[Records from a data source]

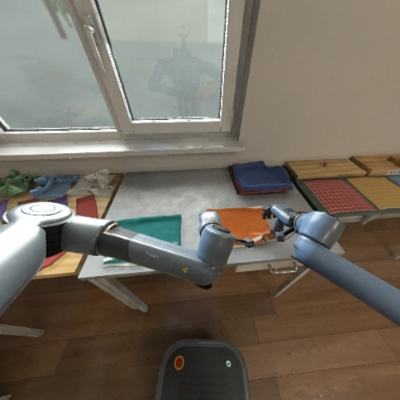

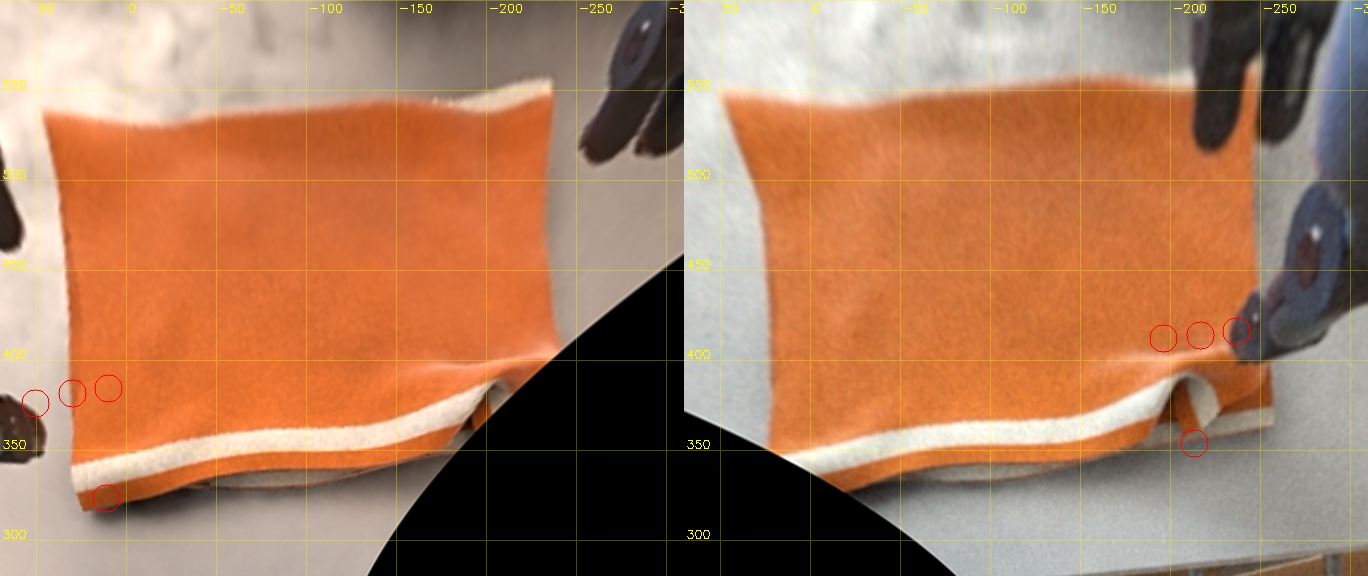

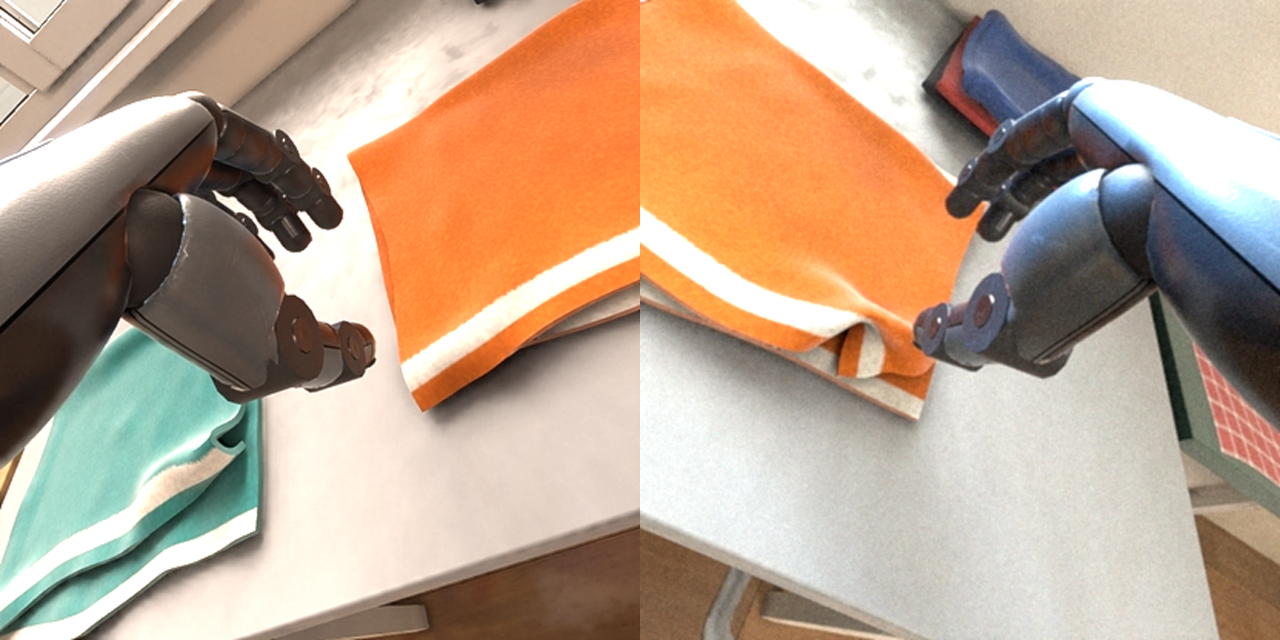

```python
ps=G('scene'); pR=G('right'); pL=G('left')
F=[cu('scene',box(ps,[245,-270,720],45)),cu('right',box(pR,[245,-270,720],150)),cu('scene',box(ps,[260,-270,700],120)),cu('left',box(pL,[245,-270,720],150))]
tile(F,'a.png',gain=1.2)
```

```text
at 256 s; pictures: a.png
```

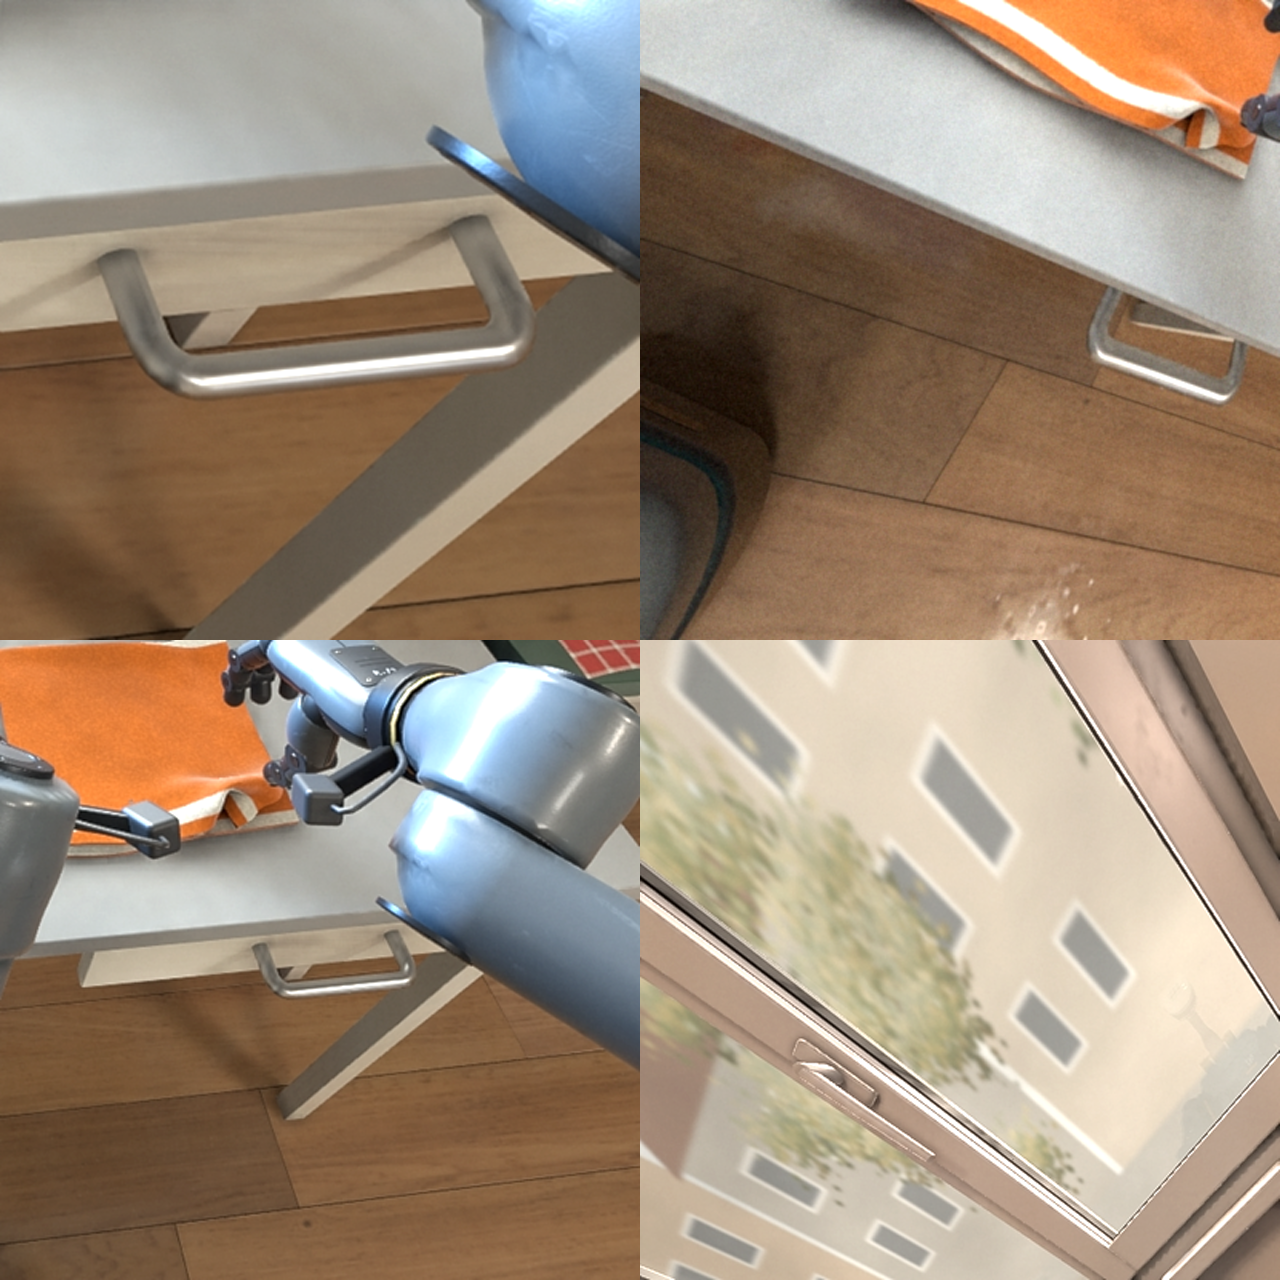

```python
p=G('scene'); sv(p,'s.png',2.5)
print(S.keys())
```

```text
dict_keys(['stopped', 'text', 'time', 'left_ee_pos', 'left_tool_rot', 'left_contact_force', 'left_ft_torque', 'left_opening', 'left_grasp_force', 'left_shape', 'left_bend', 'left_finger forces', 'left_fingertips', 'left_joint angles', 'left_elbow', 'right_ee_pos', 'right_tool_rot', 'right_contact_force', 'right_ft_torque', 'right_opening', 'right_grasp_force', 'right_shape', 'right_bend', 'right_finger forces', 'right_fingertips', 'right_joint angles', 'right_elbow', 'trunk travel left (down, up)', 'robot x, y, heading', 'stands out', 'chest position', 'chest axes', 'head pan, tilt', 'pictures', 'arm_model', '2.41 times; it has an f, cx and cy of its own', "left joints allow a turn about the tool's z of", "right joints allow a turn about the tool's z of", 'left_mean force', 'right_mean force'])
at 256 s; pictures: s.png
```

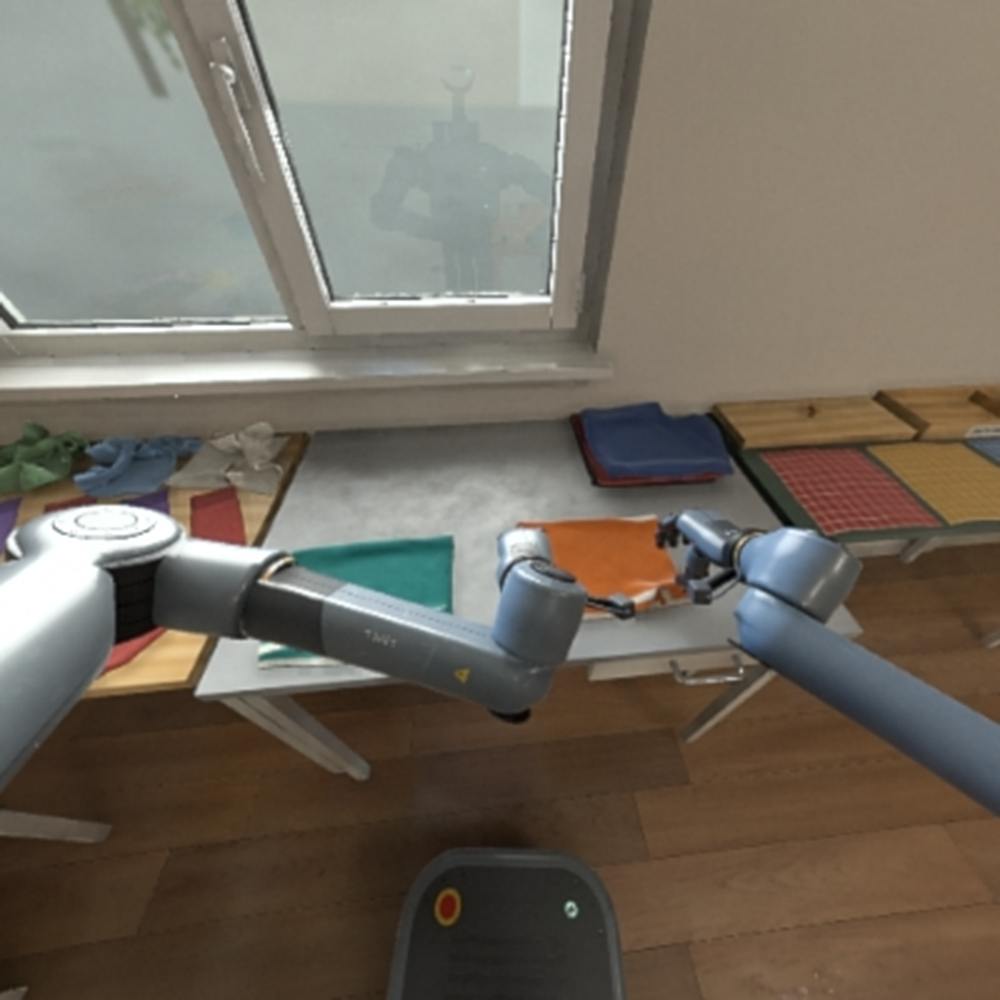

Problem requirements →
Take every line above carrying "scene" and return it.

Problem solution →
ps=G('scene'); pR=G('right'); pL=G('left')
F=[cu('scene',box(ps,[245,-270,720],45)),cu('right',box(pR,[245,-270,720],150)),cu('scene',box(ps,[260,-270,700],120)),cu('left',box(pL,[245,-270,720],150))]
p=G('scene'); sv(p,'s.png',2.5)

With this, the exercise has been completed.